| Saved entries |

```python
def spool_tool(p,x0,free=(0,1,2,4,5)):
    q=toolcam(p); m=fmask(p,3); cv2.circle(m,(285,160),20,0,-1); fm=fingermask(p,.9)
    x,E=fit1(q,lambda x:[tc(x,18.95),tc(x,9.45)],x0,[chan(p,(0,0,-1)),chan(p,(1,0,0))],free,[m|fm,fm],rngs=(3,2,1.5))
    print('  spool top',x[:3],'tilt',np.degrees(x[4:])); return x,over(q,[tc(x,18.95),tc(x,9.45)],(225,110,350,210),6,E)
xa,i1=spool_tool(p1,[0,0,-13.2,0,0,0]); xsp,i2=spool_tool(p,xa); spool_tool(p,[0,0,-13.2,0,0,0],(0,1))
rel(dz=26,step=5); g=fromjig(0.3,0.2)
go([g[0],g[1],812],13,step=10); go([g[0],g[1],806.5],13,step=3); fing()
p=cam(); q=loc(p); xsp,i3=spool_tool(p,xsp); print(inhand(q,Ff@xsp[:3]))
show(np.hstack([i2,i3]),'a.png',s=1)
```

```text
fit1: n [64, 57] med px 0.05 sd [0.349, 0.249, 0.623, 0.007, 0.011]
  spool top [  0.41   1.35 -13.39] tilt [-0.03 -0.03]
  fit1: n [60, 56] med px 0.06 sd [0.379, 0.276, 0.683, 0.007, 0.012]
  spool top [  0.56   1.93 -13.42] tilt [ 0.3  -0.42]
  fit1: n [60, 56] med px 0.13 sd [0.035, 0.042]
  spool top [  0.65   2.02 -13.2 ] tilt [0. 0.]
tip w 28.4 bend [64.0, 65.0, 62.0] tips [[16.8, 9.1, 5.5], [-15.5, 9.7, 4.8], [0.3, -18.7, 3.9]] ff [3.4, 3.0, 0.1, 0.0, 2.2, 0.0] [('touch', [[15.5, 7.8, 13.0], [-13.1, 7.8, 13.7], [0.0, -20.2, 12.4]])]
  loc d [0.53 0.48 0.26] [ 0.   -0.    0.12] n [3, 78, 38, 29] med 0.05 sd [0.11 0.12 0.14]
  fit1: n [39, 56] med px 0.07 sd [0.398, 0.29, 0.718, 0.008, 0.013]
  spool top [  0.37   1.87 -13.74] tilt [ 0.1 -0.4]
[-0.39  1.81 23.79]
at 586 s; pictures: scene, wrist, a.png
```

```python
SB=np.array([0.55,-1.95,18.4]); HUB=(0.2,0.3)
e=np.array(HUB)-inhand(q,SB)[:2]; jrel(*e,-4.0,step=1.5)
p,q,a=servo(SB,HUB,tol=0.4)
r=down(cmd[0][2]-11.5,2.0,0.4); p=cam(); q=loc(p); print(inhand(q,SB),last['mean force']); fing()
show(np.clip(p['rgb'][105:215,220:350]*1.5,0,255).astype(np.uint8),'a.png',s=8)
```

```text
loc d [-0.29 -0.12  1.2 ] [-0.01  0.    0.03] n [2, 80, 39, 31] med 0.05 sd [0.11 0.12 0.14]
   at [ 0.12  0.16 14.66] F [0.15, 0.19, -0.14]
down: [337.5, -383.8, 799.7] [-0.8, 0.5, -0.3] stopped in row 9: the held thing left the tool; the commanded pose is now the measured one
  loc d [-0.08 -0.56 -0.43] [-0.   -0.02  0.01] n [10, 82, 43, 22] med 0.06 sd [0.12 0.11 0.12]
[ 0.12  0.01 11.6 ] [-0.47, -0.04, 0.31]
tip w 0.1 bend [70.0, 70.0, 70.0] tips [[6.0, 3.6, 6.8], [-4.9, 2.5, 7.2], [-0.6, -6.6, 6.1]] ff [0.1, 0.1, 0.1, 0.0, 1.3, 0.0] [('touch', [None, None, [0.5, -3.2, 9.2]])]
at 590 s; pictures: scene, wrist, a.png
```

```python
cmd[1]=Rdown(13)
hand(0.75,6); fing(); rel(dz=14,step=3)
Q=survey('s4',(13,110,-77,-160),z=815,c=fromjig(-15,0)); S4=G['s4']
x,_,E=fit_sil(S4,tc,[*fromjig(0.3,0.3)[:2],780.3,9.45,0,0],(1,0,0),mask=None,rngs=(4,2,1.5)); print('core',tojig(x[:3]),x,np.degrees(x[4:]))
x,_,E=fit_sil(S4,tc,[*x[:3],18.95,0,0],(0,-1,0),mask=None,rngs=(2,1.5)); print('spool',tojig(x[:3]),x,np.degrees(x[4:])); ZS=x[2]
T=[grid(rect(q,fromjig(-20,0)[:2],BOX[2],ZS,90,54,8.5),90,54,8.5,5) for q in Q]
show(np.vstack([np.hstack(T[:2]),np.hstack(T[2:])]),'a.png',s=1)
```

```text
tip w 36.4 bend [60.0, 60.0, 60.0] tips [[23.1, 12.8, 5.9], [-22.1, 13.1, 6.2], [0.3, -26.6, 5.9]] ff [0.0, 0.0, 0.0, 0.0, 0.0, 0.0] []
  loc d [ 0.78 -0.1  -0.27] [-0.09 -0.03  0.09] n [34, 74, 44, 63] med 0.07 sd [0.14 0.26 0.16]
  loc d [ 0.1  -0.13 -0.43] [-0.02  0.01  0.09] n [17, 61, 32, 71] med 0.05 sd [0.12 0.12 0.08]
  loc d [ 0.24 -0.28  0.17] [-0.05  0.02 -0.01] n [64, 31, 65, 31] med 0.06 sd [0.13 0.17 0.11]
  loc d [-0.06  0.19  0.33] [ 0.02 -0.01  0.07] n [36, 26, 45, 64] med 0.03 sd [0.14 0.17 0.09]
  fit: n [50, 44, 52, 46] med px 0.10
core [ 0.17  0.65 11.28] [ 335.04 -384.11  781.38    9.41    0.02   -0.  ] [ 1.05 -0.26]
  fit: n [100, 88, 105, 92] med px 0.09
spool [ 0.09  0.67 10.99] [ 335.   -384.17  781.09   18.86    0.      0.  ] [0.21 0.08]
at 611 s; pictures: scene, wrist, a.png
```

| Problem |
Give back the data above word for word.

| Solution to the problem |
```python
def spool_tool(p,x0,free=(0,1,2,4,5)):
    q=toolcam(p); m=fmask(p,3); cv2.circle(m,(285,160),20,0,-1); fm=fingermask(p,.9)
    x,E=fit1(q,lambda x:[tc(x,18.95),tc(x,9.45)],x0,[chan(p,(0,0,-1)),chan(p,(1,0,0))],free,[m|fm,fm],rngs=(3,2,1.5))
    print('  spool top',x[:3],'tilt',np.degrees(x[4:])); return x,over(q,[tc(x,18.95),tc(x,9.45)],(225,110,350,210),6,E)
xa,i1=spool_tool(p1,[0,0,-13.2,0,0,0]); xsp,i2=spool_tool(p,xa); spool_tool(p,[0,0,-13.2,0,0,0],(0,1))
rel(dz=26,step=5); g=fromjig(0.3,0.2)
go([g[0],g[1],812],13,step=10); go([g[0],g[1],806.5],13,step=3); fing()
p=cam(); q=loc(p); xsp,i3=spool_tool(p,xsp); print(inhand(q,Ff@xsp[:3]))
show(np.hstack([i2,i3]),'a.png',s=1)
```

```text
fit1: n [64, 57] med px 0.05 sd [0.349, 0.249, 0.623, 0.007, 0.011]
  spool top [  0.41   1.35 -13.39] tilt [-0.03 -0.03]
  fit1: n [60, 56] med px 0.06 sd [0.379, 0.276, 0.683, 0.007, 0.012]
  spool top [  0.56   1.93 -13.42] tilt [ 0.3  -0.42]
  fit1: n [60, 56] med px 0.13 sd [0.035, 0.042]
  spool top [  0.65   2.02 -13.2 ] tilt [0. 0.]
tip w 28.4 bend [64.0, 65.0, 62.0] tips [[16.8, 9.1, 5.5], [-15.5, 9.7, 4.8], [0.3, -18.7, 3.9]] ff [3.4, 3.0, 0.1, 0.0, 2.2, 0.0] [('touch', [[15.5, 7.8, 13.0], [-13.1, 7.8, 13.7], [0.0, -20.2, 12.4]])]
  loc d [0.53 0.48 0.26] [ 0.   -0.    0.12] n [3, 78, 38, 29] med 0.05 sd [0.11 0.12 0.14]
  fit1: n [39, 56] med px 0.07 sd [0.398, 0.29, 0.718, 0.008, 0.013]
  spool top [  0.37   1.87 -13.74] tilt [ 0.1 -0.4]
[-0.39  1.81 23.79]
at 586 s; pictures: scene, wrist, a.png
```

```python
SB=np.array([0.55,-1.95,18.4]); HUB=(0.2,0.3)
e=np.array(HUB)-inhand(q,SB)[:2]; jrel(*e,-4.0,step=1.5)
p,q,a=servo(SB,HUB,tol=0.4)
r=down(cmd[0][2]-11.5,2.0,0.4); p=cam(); q=loc(p); print(inhand(q,SB),last['mean force']); fing()
show(np.clip(p['rgb'][105:215,220:350]*1.5,0,255).astype(np.uint8),'a.png',s=8)
```

```text
loc d [-0.29 -0.12  1.2 ] [-0.01  0.    0.03] n [2, 80, 39, 31] med 0.05 sd [0.11 0.12 0.14]
   at [ 0.12  0.16 14.66] F [0.15, 0.19, -0.14]
down: [337.5, -383.8, 799.7] [-0.8, 0.5, -0.3] stopped in row 9: the held thing left the tool; the commanded pose is now the measured one
  loc d [-0.08 -0.56 -0.43] [-0.   -0.02  0.01] n [10, 82, 43, 22] med 0.06 sd [0.12 0.11 0.12]
[ 0.12  0.01 11.6 ] [-0.47, -0.04, 0.31]
tip w 0.1 bend [70.0, 70.0, 70.0] tips [[6.0, 3.6, 6.8], [-4.9, 2.5, 7.2], [-0.6, -6.6, 6.1]] ff [0.1, 0.1, 0.1, 0.0, 1.3, 0.0] [('touch', [None, None, [0.5, -3.2, 9.2]])]
at 590 s; pictures: scene, wrist, a.png
```

```python
cmd[1]=Rdown(13)
hand(0.75,6); fing(); rel(dz=14,step=3)
Q=survey('s4',(13,110,-77,-160),z=815,c=fromjig(-15,0)); S4=G['s4']
x,_,E=fit_sil(S4,tc,[*fromjig(0.3,0.3)[:2],780.3,9.45,0,0],(1,0,0),mask=None,rngs=(4,2,1.5)); print('core',tojig(x[:3]),x,np.degrees(x[4:]))
x,_,E=fit_sil(S4,tc,[*x[:3],18.95,0,0],(0,-1,0),mask=None,rngs=(2,1.5)); print('spool',tojig(x[:3]),x,np.degrees(x[4:])); ZS=x[2]
T=[grid(rect(q,fromjig(-20,0)[:2],BOX[2],ZS,90,54,8.5),90,54,8.5,5) for q in Q]
show(np.vstack([np.hstack(T[:2]),np.hstack(T[2:])]),'a.png',s=1)
```

```text
tip w 36.4 bend [60.0, 60.0, 60.0] tips [[23.1, 12.8, 5.9], [-22.1, 13.1, 6.2], [0.3, -26.6, 5.9]] ff [0.0, 0.0, 0.0, 0.0, 0.0, 0.0] []
  loc d [ 0.78 -0.1  -0.27] [-0.09 -0.03  0.09] n [34, 74, 44, 63] med 0.07 sd [0.14 0.26 0.16]
  loc d [ 0.1  -0.13 -0.43] [-0.02  0.01  0.09] n [17, 61, 32, 71] med 0.05 sd [0.12 0.12 0.08]
  loc d [ 0.24 -0.28  0.17] [-0.05  0.02 -0.01] n [64, 31, 65, 31] med 0.06 sd [0.13 0.17 0.11]
  loc d [-0.06  0.19  0.33] [ 0.02 -0.01  0.07] n [36, 26, 45, 64] med 0.03 sd [0.14 0.17 0.09]
  fit: n [50, 44, 52, 46] med px 0.10
core [ 0.17  0.65 11.28] [ 335.04 -384.11  781.38    9.41    0.02   -0.  ] [ 1.05 -0.26]
  fit: n [100, 88, 105, 92] med px 0.09
spool [ 0.09  0.67 10.99] [ 335.   -384.17  781.09   18.86    0.      0.  ] [0.21 0.08]
at 611 s; pictures: scene, wrist, a.png
```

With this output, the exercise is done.